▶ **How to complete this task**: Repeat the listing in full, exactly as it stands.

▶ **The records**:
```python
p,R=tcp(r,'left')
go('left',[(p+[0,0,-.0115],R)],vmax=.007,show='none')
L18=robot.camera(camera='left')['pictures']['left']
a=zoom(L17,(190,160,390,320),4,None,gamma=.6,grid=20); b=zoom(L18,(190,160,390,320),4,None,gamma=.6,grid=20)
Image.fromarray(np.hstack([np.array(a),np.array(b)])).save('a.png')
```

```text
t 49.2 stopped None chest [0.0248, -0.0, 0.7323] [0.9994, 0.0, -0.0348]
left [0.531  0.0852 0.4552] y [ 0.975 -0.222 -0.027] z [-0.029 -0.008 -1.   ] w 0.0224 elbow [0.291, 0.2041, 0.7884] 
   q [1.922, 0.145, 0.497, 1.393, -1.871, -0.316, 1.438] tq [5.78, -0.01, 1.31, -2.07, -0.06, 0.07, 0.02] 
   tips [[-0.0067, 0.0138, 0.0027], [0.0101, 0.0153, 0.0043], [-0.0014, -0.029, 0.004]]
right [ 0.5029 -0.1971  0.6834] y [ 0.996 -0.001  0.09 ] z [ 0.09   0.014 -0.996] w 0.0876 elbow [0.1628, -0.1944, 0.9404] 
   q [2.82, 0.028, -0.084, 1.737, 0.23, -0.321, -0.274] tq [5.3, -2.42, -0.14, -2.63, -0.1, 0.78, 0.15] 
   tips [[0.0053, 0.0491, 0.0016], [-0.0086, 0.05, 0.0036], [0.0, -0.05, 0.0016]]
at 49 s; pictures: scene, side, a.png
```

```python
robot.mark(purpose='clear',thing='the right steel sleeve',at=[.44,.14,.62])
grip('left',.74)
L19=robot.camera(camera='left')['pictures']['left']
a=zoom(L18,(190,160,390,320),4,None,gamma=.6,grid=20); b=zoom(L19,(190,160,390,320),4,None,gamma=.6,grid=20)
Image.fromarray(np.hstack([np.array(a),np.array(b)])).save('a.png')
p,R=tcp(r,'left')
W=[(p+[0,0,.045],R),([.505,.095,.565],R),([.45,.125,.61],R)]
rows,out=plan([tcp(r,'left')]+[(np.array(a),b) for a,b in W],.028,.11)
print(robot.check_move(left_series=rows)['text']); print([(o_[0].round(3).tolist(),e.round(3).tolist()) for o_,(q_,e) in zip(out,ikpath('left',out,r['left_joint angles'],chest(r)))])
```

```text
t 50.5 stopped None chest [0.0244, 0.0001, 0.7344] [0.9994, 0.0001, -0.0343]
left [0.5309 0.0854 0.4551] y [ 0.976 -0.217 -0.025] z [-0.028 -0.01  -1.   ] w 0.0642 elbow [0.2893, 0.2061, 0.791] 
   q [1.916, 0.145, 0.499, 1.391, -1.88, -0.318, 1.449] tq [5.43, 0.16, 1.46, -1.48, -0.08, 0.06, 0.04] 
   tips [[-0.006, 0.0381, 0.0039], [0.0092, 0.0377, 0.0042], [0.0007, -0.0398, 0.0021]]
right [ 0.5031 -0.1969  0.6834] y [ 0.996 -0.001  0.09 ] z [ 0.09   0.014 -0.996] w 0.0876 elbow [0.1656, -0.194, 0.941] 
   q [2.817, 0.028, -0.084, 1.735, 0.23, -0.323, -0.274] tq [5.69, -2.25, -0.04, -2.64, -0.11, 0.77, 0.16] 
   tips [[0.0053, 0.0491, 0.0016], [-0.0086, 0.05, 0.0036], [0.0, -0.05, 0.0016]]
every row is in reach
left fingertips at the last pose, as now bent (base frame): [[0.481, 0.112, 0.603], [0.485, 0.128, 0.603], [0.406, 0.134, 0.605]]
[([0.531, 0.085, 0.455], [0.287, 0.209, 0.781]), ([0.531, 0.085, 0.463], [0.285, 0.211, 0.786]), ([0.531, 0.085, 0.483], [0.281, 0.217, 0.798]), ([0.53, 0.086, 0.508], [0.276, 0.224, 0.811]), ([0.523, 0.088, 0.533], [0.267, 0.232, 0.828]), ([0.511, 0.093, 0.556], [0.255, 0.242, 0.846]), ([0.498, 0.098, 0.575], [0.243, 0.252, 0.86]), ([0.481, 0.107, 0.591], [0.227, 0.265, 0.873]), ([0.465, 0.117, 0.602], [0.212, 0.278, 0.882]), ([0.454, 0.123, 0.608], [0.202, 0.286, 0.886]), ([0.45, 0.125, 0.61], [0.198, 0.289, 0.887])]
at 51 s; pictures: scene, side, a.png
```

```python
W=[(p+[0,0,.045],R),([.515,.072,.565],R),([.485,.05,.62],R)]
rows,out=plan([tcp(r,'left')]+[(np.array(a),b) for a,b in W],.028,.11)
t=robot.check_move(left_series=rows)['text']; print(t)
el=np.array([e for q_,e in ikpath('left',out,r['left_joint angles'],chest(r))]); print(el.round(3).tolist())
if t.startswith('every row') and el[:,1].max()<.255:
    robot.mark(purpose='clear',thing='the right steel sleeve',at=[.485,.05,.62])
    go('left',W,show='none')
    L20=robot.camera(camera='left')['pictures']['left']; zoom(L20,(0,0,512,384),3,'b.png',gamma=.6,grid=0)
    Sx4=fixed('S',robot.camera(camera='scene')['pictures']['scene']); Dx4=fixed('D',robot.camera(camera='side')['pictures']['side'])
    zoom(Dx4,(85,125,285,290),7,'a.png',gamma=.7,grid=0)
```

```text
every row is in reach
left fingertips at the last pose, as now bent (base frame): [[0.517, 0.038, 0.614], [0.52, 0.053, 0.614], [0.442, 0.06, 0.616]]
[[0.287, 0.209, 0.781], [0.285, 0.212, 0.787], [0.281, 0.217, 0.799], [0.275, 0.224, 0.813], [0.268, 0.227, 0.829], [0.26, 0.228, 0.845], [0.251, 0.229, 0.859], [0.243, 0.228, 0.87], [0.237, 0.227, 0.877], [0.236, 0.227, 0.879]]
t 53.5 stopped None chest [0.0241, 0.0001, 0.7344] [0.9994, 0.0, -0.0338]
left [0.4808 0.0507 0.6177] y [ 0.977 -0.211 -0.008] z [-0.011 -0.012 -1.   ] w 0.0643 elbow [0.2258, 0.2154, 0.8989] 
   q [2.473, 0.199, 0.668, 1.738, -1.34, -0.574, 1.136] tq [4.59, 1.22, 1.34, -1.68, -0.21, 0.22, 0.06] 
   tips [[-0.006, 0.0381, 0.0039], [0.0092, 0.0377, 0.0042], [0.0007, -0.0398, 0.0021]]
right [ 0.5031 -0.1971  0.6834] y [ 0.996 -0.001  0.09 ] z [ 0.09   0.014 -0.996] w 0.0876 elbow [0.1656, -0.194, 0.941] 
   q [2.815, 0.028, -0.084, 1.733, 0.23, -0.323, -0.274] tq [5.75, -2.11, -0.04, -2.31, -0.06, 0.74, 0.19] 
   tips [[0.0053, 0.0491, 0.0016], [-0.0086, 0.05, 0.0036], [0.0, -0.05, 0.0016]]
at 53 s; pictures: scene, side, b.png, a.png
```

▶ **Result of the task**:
```python
p,R=tcp(r,'left')
go('left',[(p+[0,0,-.0115],R)],vmax=.007,show='none')
L18=robot.camera(camera='left')['pictures']['left']
a=zoom(L17,(190,160,390,320),4,None,gamma=.6,grid=20); b=zoom(L18,(190,160,390,320),4,None,gamma=.6,grid=20)
Image.fromarray(np.hstack([np.array(a),np.array(b)])).save('a.png')
```

```text
t 49.2 stopped None chest [0.0248, -0.0, 0.7323] [0.9994, 0.0, -0.0348]
left [0.531  0.0852 0.4552] y [ 0.975 -0.222 -0.027] z [-0.029 -0.008 -1.   ] w 0.0224 elbow [0.291, 0.2041, 0.7884] 
   q [1.922, 0.145, 0.497, 1.393, -1.871, -0.316, 1.438] tq [5.78, -0.01, 1.31, -2.07, -0.06, 0.07, 0.02] 
   tips [[-0.0067, 0.0138, 0.0027], [0.0101, 0.0153, 0.0043], [-0.0014, -0.029, 0.004]]
right [ 0.5029 -0.1971  0.6834] y [ 0.996 -0.001  0.09 ] z [ 0.09   0.014 -0.996] w 0.0876 elbow [0.1628, -0.1944, 0.9404] 
   q [2.82, 0.028, -0.084, 1.737, 0.23, -0.321, -0.274] tq [5.3, -2.42, -0.14, -2.63, -0.1, 0.78, 0.15] 
   tips [[0.0053, 0.0491, 0.0016], [-0.0086, 0.05, 0.0036], [0.0, -0.05, 0.0016]]
at 49 s; pictures: scene, side, a.png
```

```python
robot.mark(purpose='clear',thing='the right steel sleeve',at=[.44,.14,.62])
grip('left',.74)
L19=robot.camera(camera='left')['pictures']['left']
a=zoom(L18,(190,160,390,320),4,None,gamma=.6,grid=20); b=zoom(L19,(190,160,390,320),4,None,gamma=.6,grid=20)
Image.fromarray(np.hstack([np.array(a),np.array(b)])).save('a.png')
p,R=tcp(r,'left')
W=[(p+[0,0,.045],R),([.505,.095,.565],R),([.45,.125,.61],R)]
rows,out=plan([tcp(r,'left')]+[(np.array(a),b) for a,b in W],.028,.11)
print(robot.check_move(left_series=rows)['text']); print([(o_[0].round(3).tolist(),e.round(3).tolist()) for o_,(q_,e) in zip(out,ikpath('left',out,r['left_joint angles'],chest(r)))])
```

```text
t 50.5 stopped None chest [0.0244, 0.0001, 0.7344] [0.9994, 0.0001, -0.0343]
left [0.5309 0.0854 0.4551] y [ 0.976 -0.217 -0.025] z [-0.028 -0.01  -1.   ] w 0.0642 elbow [0.2893, 0.2061, 0.791] 
   q [1.916, 0.145, 0.499, 1.391, -1.88, -0.318, 1.449] tq [5.43, 0.16, 1.46, -1.48, -0.08, 0.06, 0.04] 
   tips [[-0.006, 0.0381, 0.0039], [0.0092, 0.0377, 0.0042], [0.0007, -0.0398, 0.0021]]
right [ 0.5031 -0.1969  0.6834] y [ 0.996 -0.001  0.09 ] z [ 0.09   0.014 -0.996] w 0.0876 elbow [0.1656, -0.194, 0.941] 
   q [2.817, 0.028, -0.084, 1.735, 0.23, -0.323, -0.274] tq [5.69, -2.25, -0.04, -2.64, -0.11, 0.77, 0.16] 
   tips [[0.0053, 0.0491, 0.0016], [-0.0086, 0.05, 0.0036], [0.0, -0.05, 0.0016]]
every row is in reach
left fingertips at the last pose, as now bent (base frame): [[0.481, 0.112, 0.603], [0.485, 0.128, 0.603], [0.406, 0.134, 0.605]]
[([0.531, 0.085, 0.455], [0.287, 0.209, 0.781]), ([0.531, 0.085, 0.463], [0.285, 0.211, 0.786]), ([0.531, 0.085, 0.483], [0.281, 0.217, 0.798]), ([0.53, 0.086, 0.508], [0.276, 0.224, 0.811]), ([0.523, 0.088, 0.533], [0.267, 0.232, 0.828]), ([0.511, 0.093, 0.556], [0.255, 0.242, 0.846]), ([0.498, 0.098, 0.575], [0.243, 0.252, 0.86]), ([0.481, 0.107, 0.591], [0.227, 0.265, 0.873]), ([0.465, 0.117, 0.602], [0.212, 0.278, 0.882]), ([0.454, 0.123, 0.608], [0.202, 0.286, 0.886]), ([0.45, 0.125, 0.61], [0.198, 0.289, 0.887])]
at 51 s; pictures: scene, side, a.png
```

```python
W=[(p+[0,0,.045],R),([.515,.072,.565],R),([.485,.05,.62],R)]
rows,out=plan([tcp(r,'left')]+[(np.array(a),b) for a,b in W],.028,.11)
t=robot.check_move(left_series=rows)['text']; print(t)
el=np.array([e for q_,e in ikpath('left',out,r['left_joint angles'],chest(r))]); print(el.round(3).tolist())
if t.startswith('every row') and el[:,1].max()<.255:
    robot.mark(purpose='clear',thing='the right steel sleeve',at=[.485,.05,.62])
    go('left',W,show='none')
    L20=robot.camera(camera='left')['pictures']['left']; zoom(L20,(0,0,512,384),3,'b.png',gamma=.6,grid=0)
    Sx4=fixed('S',robot.camera(camera='scene')['pictures']['scene']); Dx4=fixed('D',robot.camera(camera='side')['pictures']['side'])
    zoom(Dx4,(85,125,285,290),7,'a.png',gamma=.7,grid=0)
```

```text
every row is in reach
left fingertips at the last pose, as now bent (base frame): [[0.517, 0.038, 0.614], [0.52, 0.053, 0.614], [0.442, 0.06, 0.616]]
[[0.287, 0.209, 0.781], [0.285, 0.212, 0.787], [0.281, 0.217, 0.799], [0.275, 0.224, 0.813], [0.268, 0.227, 0.829], [0.26, 0.228, 0.845], [0.251, 0.229, 0.859], [0.243, 0.228, 0.87], [0.237, 0.227, 0.877], [0.236, 0.227, 0.879]]
t 53.5 stopped None chest [0.0241, 0.0001, 0.7344] [0.9994, 0.0, -0.0338]
left [0.4808 0.0507 0.6177] y [ 0.977 -0.211 -0.008] z [-0.011 -0.012 -1.   ] w 0.0643 elbow [0.2258, 0.2154, 0.8989] 
   q [2.473, 0.199, 0.668, 1.738, -1.34, -0.574, 1.136] tq [4.59, 1.22, 1.34, -1.68, -0.21, 0.22, 0.06] 
   tips [[-0.006, 0.0381, 0.0039], [0.0092, 0.0377, 0.0042], [0.0007, -0.0398, 0.0021]]
right [ 0.5031 -0.1971  0.6834] y [ 0.996 -0.001  0.09 ] z [ 0.09   0.014 -0.996] w 0.0876 elbow [0.1656, -0.194, 0.941] 
   q [2.815, 0.028, -0.084, 1.733, 0.23, -0.323, -0.274] tq [5.75, -2.11, -0.04, -2.31, -0.06, 0.74, 0.19] 
   tips [[0.0053, 0.0491, 0.0016], [-0.0086, 0.05, 0.0036], [0.0, -0.05, 0.0016]]
at 53 s; pictures: scene, side, b.png, a.png
```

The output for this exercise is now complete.